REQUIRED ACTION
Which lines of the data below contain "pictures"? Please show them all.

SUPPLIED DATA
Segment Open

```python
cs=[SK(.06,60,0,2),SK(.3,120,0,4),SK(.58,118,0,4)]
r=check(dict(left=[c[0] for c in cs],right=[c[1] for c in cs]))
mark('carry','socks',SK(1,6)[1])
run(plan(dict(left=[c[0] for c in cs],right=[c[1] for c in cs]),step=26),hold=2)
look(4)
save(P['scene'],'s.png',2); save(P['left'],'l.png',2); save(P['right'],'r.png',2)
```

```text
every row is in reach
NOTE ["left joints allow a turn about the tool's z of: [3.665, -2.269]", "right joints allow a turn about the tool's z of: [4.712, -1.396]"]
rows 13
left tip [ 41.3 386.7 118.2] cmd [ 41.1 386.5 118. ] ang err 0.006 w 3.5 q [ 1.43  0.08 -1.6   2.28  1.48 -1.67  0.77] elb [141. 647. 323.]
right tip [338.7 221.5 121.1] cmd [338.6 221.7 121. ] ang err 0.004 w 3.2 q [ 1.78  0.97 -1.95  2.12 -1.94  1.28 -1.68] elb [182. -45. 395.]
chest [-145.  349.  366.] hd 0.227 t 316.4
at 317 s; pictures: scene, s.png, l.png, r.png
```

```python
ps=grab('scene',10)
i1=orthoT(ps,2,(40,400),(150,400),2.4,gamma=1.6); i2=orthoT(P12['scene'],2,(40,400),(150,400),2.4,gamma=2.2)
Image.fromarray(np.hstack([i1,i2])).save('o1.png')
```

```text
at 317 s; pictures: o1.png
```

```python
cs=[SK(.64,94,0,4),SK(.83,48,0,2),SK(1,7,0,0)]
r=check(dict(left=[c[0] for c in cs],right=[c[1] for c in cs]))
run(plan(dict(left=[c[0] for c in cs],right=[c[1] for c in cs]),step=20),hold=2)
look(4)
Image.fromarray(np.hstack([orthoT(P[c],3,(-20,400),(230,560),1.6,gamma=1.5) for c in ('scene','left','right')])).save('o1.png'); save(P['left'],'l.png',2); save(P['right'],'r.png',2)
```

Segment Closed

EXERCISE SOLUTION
at 317 s; pictures: scene, s.png, l.png, r.png
at 317 s; pictures: o1.png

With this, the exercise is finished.